Auschwitz divenne tristemente famoso per il numero di persone che vi trovarono la morte (circa 1,1 milioni), per l’esigua aspettativa di vita dei prigionieri, sottoposti a turni di lavoro massacranti, mancanza di cibo, igiene pessima e temperature rigidissime.
Ad Auschwitz giungevano circa ventimila prigionieri al giorno, trasportati per giorni a bordo di treni merci in condizioni disumane, e tra questi vi furono Primo Levi, Liliana Segre, Anna Frank (trasportata poi a Bergen Belsen insieme a sua sorella; il padre Otto rimarrà ad Auschwitz, da cui verrà liberato proprio il 27 gennaio) e san Massimiliano Maria Kolbe (lì fucilato nel 1941).
Orrida fu anche la pratica riservata ad alcuni ebrei “fortunati”: essi formarono il gruppo dei Sonderkommando, uomini con il compito di ripulire le camere a gas dai corpi dei morti asfissiati dopo averli razziati. Un celebre testimone di ciò è stato Shlomo Venezia, deportato ad Auschwitz nell’aprile 1944, che così narra in Sonderkommando Auschwitz:
“I tedeschi ci obbligarono a tirare fuori i corpi dalla camera a gas e portarli davanti alle fosse che si trovavano sul retro della casetta. Io non entrai nella camera a gas, andavo su e giù tra il bunker e le fosse, mentre altri uomini del Sonderkommando, più esperti di noi, mettevano i corpi nelle fosse in modo che il fuoco non si spegnesse. Se i corpi erano troppo vicini l’aria non poteva circolare e il fuoco rischiava di spegnersi o di diminuire d’intensità, facendo così infuriare i Kapos e i tedeschi che ci sorvegliavano. Le fosse erano in pendenza; il grasso umano colava lungo il fondo fino a un angolo, dove era stata scavata una specie di conca per raccoglierlo. Quando il fuoco minacciava di spegnersi, gli uomini prendevano un po’ di grasso dalla conca e lo versavano sui corpi per ravvivare la fiamma”.

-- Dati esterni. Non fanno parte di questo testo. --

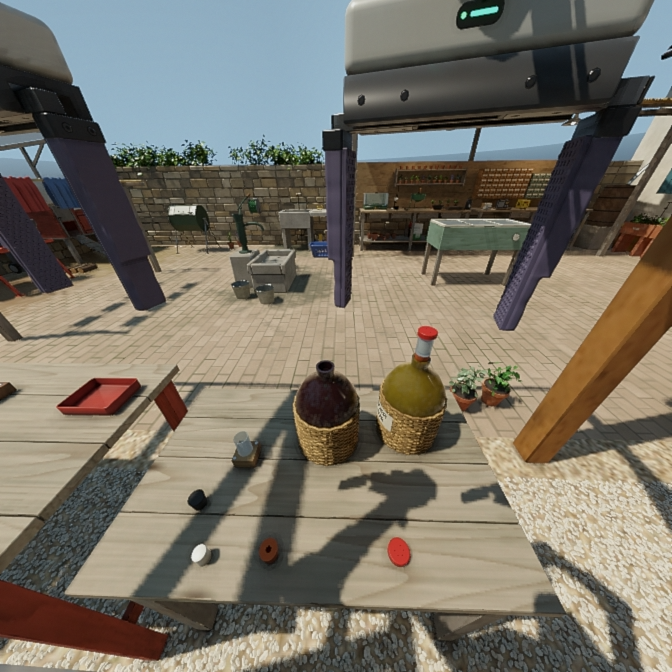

I terribili avvenimenti descritti accaddero fino alla metà di gennaio del 1945, quando i tedeschi in ritirata decisero di occultare le prove dello sterminio, bruciando i registri e le strutture e accompagnando i sopravvissuti in lunghe “marce della morte” verso ovest.
Auschwitz, ironia della sorte, il più grande esempio di tecnologia della morte nazista, venne abbandonato intatto con alcuni superstiti.

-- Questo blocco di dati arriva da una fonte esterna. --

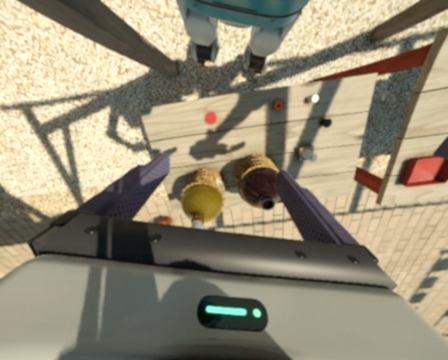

E da qui torniamo al nostro 27 gennaio.
I medici russi e della Croce Rossa Internazionale, che fornirono le prime cure ai sopravvissuti, narrarono dell’enorme paura che serpeggiava in quell’inferno: alcuni rifiutavano le cure, spaventati dalle siringhe, altri rifiutavano di entrare nelle docce per lavarsi. Molti dei superstiti morirono nei giorni successivi, per l’aggravarsi delle malattie già contratte, alcuni negli anni seguenti, vessati dai terrificanti ricordi, mentre altri ancora decisero di testimoniare la loro esperienza, ma in un mondo impreparato ad ammettere che un così grande esempio di uccisione sistematica fosse reale, palpabile.

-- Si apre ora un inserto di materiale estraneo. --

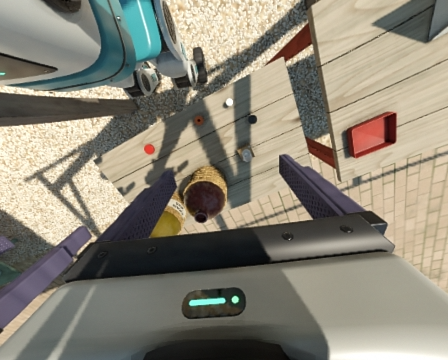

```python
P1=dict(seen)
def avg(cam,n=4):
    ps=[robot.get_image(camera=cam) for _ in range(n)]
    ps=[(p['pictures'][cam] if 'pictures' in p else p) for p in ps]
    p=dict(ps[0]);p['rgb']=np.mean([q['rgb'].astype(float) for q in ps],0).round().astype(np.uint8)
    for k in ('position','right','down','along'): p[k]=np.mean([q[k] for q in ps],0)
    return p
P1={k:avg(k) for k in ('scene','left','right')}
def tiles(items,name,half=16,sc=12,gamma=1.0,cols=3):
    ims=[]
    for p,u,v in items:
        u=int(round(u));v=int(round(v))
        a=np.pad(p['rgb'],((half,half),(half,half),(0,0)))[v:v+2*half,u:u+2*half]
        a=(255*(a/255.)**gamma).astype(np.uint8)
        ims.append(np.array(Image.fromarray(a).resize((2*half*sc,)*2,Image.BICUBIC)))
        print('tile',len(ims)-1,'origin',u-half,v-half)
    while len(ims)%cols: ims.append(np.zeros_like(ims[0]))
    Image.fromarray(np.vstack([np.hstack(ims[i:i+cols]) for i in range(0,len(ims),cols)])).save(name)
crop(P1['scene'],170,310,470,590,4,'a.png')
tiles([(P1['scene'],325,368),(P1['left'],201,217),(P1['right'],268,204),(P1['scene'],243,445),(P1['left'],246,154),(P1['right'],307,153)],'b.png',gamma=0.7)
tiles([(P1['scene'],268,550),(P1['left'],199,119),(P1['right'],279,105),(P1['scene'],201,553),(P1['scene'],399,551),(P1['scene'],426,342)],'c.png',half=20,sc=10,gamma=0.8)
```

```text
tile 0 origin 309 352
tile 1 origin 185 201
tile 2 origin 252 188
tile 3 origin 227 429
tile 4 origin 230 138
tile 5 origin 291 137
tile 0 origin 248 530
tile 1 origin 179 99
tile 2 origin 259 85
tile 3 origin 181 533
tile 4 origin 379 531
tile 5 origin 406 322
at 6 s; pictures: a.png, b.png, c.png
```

Eppure è innegabile che l’opinione pubblica sapesse: già due ebrei slovacchi, fuggiti da Auschwitz durante la guerra, tentarono di divulgare la propria esperienza nel campo, ma vennero ignorati da un’informazione che anni prima aveva diffuso credulonerie, e che quindi non voleva incorrere nel medesimo errore.
Se solo si fosse saputo in tempo, verrebbe da dire…
Oggi, a distanza di molti decenni, con la certezza che questa vicenda celi ancora dei segreti, vorrei che ci accingessimo a ricordare con forza quanto avvenuto a milioni di uomini, la cui unica colpa era quella di essere nati.
Perché solo ricordando si potrà evitare che i libri di storia non raccontino nuovamente simili orrori.